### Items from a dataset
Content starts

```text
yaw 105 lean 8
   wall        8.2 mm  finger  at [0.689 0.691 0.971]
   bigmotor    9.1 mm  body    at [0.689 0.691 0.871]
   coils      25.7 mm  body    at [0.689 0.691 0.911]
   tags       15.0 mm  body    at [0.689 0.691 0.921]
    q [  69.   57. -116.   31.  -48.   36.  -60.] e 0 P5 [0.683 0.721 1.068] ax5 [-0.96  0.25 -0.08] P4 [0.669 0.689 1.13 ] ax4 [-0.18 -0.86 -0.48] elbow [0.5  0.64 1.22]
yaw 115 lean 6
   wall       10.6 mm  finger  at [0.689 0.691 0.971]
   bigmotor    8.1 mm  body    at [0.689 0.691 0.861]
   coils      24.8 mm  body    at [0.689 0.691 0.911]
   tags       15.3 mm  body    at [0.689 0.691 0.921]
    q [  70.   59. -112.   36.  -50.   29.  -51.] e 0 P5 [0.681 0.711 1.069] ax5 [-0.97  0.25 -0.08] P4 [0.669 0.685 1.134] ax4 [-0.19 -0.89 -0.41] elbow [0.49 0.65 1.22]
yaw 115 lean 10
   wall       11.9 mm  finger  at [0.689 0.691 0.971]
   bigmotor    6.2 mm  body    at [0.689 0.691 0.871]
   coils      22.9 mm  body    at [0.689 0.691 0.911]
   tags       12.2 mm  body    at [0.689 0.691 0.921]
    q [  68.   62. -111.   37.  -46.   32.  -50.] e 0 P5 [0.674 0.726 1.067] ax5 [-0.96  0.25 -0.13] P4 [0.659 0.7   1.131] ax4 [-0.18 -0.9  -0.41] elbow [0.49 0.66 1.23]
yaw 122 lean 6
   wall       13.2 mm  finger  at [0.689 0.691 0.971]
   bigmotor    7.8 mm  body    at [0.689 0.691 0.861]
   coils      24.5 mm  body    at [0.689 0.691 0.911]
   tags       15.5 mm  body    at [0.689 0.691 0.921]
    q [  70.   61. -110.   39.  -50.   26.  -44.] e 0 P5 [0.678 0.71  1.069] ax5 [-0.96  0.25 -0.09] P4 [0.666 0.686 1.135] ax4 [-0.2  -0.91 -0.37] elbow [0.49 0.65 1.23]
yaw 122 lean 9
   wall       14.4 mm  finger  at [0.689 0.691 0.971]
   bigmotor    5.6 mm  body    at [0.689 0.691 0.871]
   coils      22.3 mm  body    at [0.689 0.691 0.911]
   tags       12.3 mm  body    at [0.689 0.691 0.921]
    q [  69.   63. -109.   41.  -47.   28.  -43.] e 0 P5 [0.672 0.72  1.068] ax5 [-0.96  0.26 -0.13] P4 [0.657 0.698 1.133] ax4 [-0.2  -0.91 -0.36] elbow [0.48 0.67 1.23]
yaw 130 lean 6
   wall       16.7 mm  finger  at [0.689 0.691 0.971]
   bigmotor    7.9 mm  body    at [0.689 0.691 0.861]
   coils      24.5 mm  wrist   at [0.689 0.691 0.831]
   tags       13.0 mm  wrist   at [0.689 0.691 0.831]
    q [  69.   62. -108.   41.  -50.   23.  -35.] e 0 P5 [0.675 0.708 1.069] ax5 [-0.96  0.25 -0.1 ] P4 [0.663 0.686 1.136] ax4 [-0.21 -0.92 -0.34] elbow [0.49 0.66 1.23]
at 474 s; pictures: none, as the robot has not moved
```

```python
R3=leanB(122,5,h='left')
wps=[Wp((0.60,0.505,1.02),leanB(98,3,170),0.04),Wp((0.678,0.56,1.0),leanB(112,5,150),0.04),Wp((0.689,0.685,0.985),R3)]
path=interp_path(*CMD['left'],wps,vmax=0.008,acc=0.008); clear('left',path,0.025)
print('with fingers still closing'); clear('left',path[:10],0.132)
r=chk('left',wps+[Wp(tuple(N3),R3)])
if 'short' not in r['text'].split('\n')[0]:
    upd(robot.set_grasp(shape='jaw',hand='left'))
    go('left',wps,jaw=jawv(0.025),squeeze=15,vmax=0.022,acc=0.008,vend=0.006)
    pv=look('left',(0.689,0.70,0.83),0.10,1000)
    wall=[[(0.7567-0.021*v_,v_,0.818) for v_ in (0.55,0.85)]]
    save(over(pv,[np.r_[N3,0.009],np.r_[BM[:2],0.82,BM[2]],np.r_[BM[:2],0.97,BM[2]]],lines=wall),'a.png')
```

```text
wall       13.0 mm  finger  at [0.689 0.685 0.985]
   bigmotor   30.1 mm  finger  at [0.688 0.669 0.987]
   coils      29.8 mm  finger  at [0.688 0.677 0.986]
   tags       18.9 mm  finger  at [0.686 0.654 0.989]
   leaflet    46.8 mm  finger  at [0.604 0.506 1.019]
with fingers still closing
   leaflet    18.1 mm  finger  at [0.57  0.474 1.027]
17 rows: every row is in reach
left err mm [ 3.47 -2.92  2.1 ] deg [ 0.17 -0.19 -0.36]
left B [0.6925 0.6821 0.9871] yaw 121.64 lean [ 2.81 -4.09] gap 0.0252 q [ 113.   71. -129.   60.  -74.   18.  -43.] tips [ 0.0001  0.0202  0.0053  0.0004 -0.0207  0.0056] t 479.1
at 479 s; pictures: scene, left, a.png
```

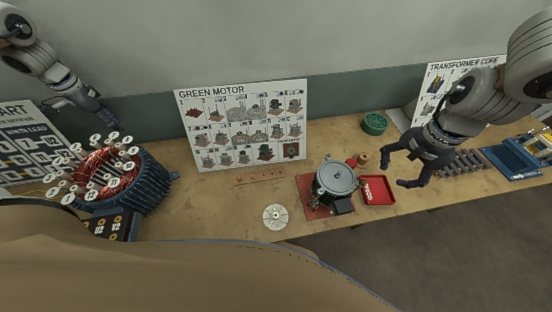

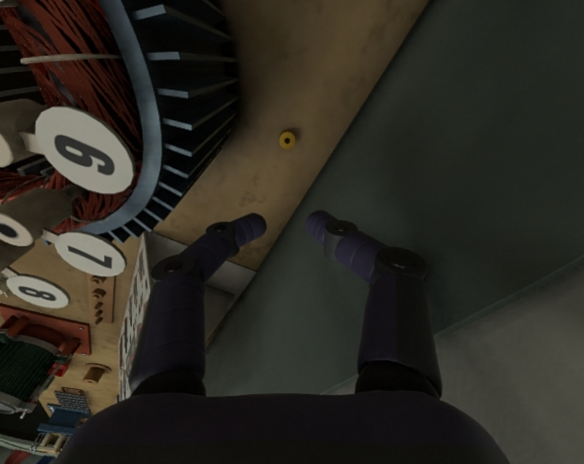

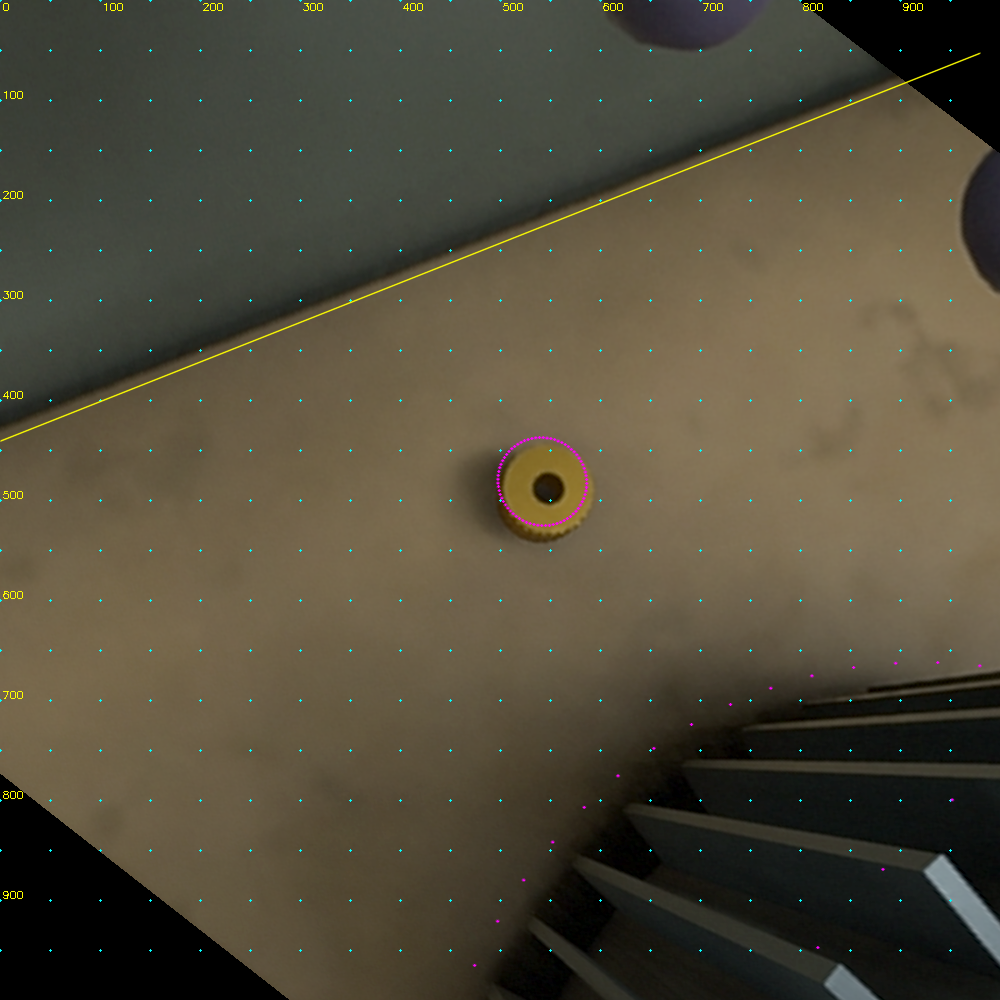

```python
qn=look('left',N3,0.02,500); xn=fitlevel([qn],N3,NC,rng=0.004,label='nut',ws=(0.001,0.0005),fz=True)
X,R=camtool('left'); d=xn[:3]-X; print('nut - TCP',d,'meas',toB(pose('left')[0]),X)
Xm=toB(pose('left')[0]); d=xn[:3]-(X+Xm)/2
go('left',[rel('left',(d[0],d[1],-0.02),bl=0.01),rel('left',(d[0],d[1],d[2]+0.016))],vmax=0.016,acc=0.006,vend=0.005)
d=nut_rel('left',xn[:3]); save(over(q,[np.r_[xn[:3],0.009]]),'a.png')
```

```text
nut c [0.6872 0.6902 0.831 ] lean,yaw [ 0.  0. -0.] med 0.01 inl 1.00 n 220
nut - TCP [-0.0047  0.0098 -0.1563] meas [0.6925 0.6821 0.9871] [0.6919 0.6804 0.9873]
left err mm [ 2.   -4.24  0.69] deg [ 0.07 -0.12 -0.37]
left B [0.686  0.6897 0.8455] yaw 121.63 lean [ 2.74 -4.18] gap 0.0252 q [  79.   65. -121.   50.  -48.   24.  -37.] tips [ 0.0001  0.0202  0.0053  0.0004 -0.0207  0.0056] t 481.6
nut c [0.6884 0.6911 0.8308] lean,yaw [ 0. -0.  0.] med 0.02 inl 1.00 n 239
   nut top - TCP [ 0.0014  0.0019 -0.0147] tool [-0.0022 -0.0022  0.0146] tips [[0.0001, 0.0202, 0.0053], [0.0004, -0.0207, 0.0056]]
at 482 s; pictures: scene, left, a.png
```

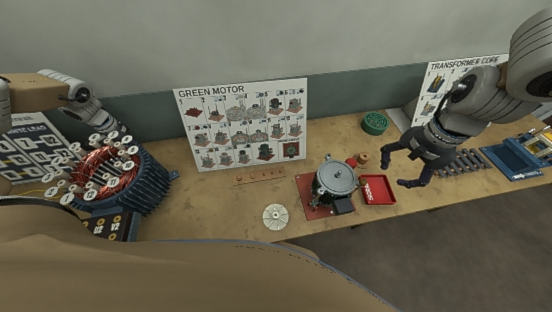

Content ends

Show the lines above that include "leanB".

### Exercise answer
R3=leanB(122,5,h='left')
wps=[Wp((0.60,0.505,1.02),leanB(98,3,170),0.04),Wp((0.678,0.56,1.0),leanB(112,5,150),0.04),Wp((0.689,0.685,0.985),R3)]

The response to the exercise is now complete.